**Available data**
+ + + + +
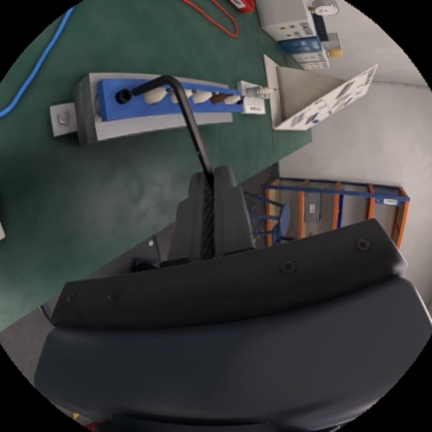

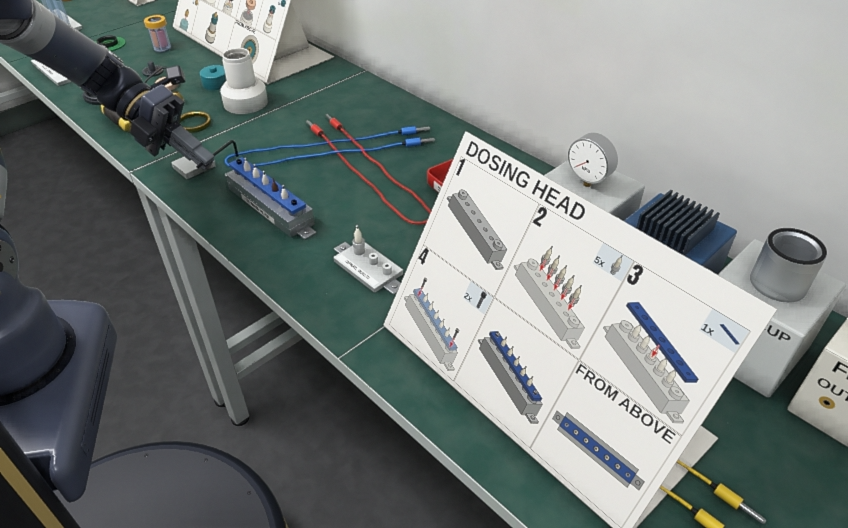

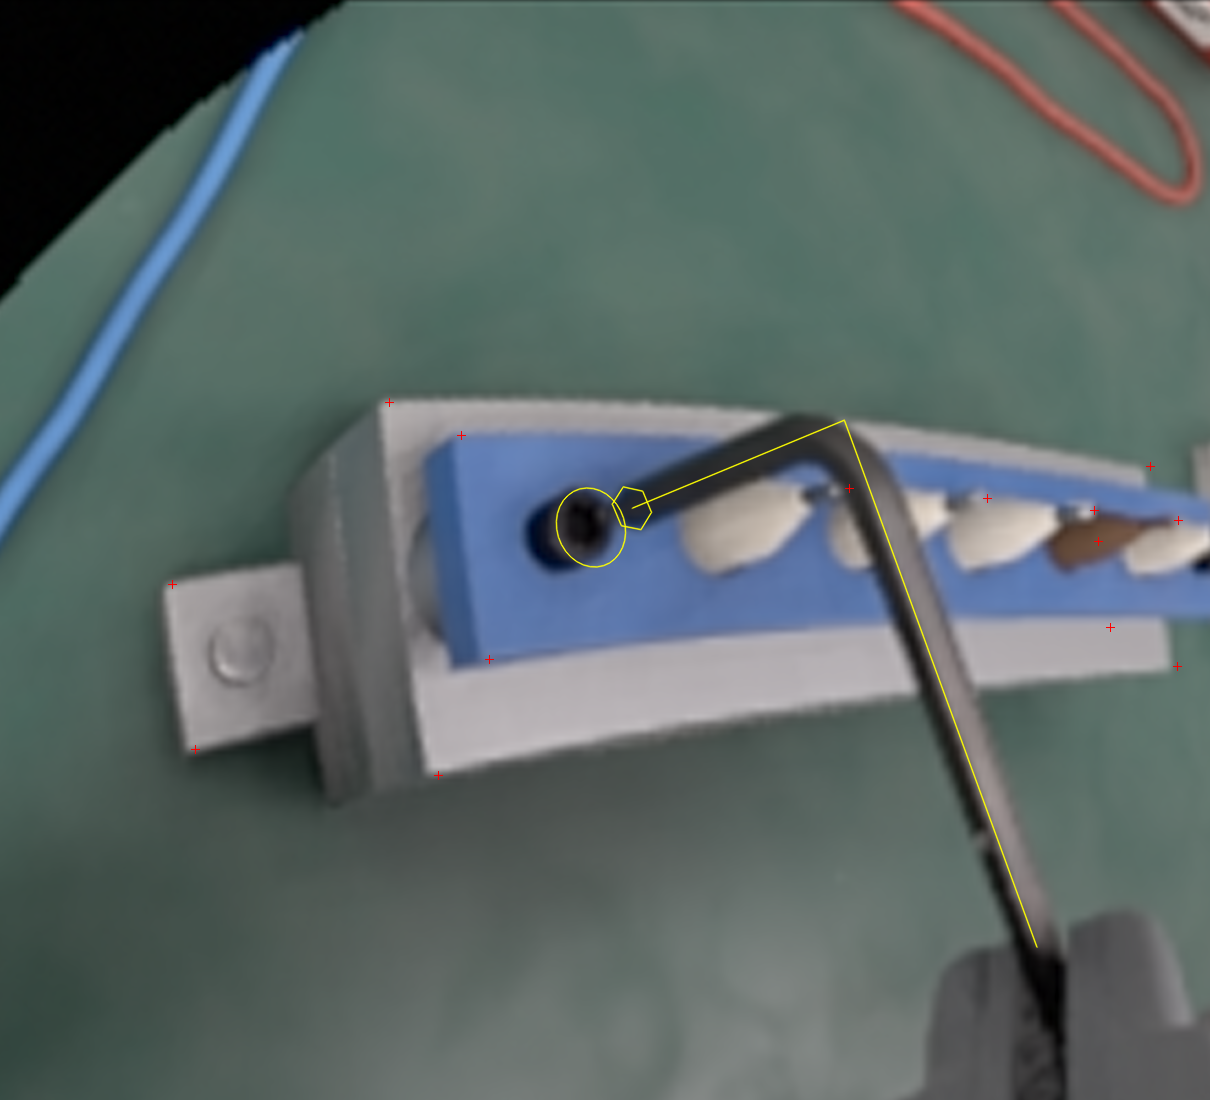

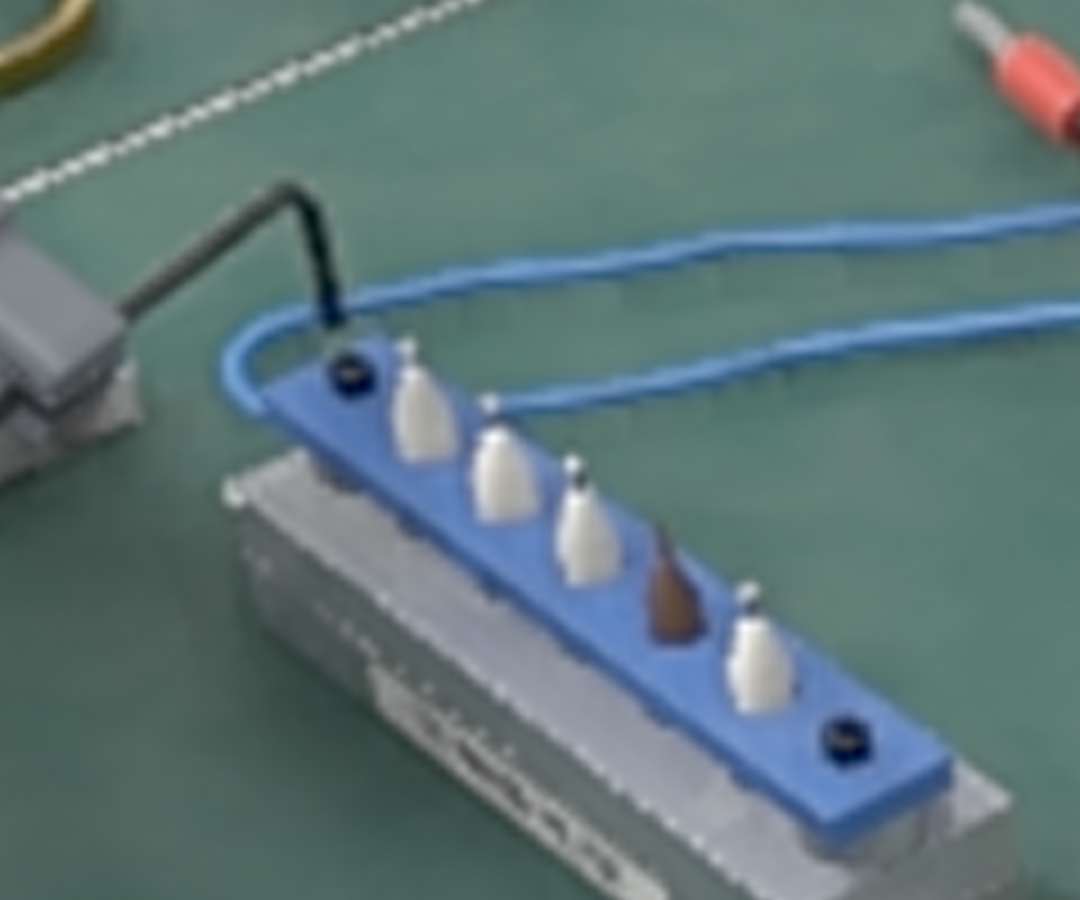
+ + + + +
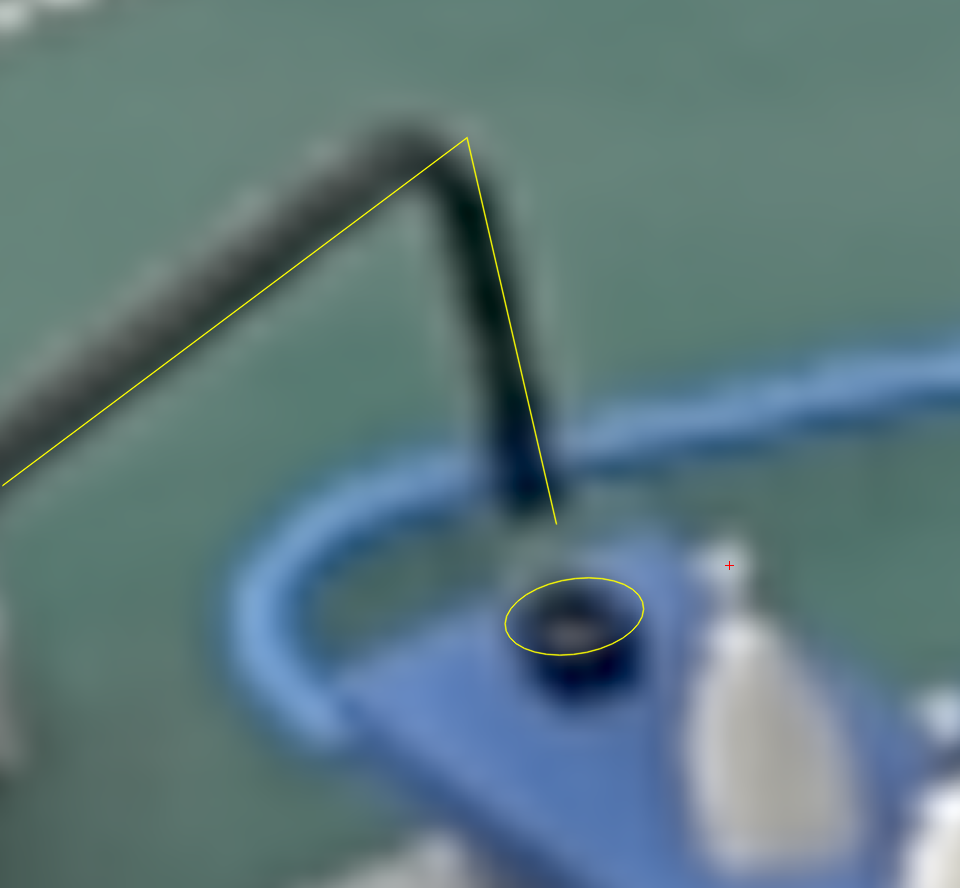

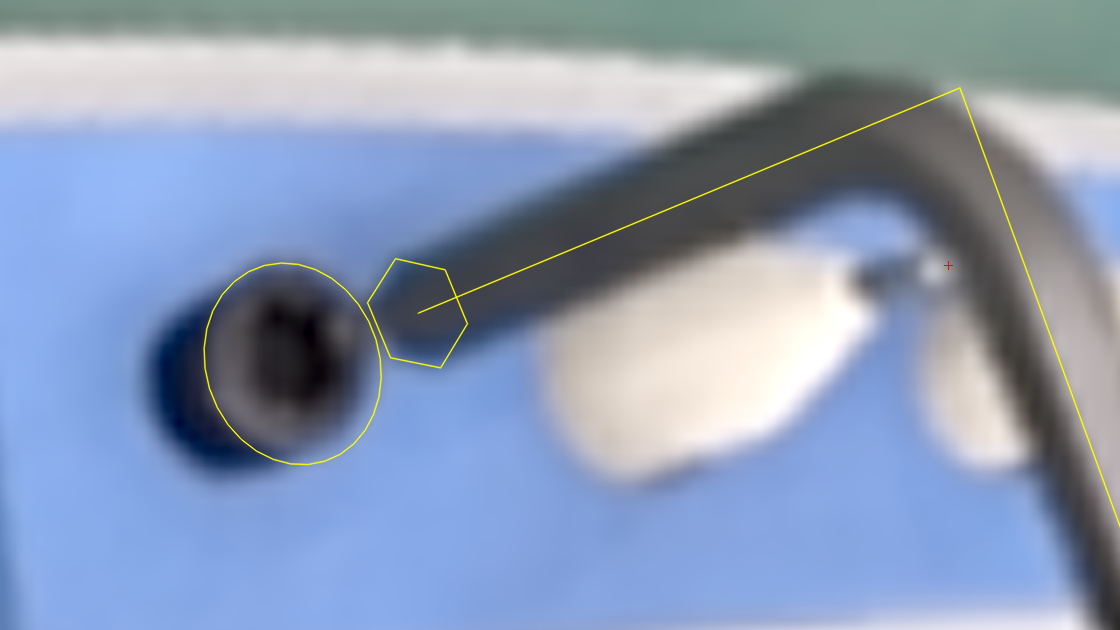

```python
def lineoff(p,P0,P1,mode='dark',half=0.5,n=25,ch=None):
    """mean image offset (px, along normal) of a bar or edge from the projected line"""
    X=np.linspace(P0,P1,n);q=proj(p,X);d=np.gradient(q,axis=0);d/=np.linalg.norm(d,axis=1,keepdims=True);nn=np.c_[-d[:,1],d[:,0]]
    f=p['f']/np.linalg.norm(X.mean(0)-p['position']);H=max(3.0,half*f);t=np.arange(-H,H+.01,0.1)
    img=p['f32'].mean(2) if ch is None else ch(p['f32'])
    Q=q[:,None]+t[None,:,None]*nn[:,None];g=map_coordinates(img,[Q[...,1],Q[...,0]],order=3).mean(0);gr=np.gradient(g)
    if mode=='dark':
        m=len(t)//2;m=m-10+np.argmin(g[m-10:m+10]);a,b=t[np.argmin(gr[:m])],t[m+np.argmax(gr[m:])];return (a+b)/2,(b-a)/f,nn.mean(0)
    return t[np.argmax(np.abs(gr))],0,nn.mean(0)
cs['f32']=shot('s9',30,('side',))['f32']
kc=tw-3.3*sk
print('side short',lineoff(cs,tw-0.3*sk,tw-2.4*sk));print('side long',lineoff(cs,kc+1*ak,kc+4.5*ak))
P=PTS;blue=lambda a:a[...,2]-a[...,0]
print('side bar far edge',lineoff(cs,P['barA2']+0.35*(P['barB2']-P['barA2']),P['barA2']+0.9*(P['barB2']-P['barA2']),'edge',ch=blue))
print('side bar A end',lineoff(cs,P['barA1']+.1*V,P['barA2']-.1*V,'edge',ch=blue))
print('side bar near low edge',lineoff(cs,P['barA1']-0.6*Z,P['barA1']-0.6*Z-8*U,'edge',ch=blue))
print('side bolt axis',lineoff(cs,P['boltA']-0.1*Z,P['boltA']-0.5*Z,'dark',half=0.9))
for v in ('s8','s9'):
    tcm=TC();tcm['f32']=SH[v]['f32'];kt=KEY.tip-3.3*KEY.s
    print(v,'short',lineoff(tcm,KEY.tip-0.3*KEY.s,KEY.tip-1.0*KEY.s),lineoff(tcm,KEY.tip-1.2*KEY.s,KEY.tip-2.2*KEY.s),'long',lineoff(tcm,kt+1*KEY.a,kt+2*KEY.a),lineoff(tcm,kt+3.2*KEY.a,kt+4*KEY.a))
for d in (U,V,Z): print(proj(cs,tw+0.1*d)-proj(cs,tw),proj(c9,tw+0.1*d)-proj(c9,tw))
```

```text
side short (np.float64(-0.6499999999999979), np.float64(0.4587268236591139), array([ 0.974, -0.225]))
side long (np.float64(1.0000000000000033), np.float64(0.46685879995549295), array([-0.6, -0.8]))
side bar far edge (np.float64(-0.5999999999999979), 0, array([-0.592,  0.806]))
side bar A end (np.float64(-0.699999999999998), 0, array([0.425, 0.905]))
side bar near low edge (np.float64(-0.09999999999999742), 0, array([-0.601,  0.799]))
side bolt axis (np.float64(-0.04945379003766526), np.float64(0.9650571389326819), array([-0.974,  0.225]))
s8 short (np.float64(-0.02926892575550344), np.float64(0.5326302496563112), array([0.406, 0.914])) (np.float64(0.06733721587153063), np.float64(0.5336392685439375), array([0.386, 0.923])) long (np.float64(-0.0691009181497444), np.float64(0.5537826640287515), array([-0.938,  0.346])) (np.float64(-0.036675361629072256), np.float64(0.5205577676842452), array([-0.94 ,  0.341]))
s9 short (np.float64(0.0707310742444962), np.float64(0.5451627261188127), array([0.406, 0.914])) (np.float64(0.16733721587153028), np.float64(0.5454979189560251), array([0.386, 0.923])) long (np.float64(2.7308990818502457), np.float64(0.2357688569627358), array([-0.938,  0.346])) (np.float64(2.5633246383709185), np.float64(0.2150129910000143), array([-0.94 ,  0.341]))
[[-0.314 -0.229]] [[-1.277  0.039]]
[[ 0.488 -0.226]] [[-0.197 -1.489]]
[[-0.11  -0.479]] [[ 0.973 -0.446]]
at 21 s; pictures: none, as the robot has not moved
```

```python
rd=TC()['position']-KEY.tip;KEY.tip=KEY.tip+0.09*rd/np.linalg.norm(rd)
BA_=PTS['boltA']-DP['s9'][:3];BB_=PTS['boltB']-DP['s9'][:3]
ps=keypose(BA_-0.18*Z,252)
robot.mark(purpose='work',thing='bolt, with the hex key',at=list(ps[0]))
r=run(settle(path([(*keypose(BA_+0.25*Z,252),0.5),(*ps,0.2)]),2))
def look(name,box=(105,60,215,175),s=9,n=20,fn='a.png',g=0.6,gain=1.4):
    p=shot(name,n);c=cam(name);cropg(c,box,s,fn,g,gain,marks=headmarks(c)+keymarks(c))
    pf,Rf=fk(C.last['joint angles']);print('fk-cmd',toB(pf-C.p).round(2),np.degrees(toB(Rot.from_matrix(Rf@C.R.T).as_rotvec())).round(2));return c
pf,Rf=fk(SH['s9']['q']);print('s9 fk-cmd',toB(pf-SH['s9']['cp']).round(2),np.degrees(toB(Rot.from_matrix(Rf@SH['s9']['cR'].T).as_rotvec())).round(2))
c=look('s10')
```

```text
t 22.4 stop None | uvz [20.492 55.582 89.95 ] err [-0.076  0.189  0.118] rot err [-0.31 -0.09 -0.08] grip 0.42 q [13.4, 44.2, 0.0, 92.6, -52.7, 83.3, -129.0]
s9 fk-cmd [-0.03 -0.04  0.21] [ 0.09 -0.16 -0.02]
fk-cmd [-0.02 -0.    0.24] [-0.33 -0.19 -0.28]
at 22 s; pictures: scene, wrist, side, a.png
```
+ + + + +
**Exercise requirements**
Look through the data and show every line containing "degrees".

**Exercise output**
    pf,Rf=fk(C.last['joint angles']);print('fk-cmd',toB(pf-C.p).round(2),np.degrees(toB(Rot.from_matrix(Rf@C.R.T).as_rotvec())).round(2));return c
pf,Rf=fk(SH['s9']['q']);print('s9 fk-cmd',toB(pf-SH['s9']['cp']).round(2),np.degrees(toB(Rot.from_matrix(Rf@SH['s9']['cR'].T).as_rotvec())).round(2))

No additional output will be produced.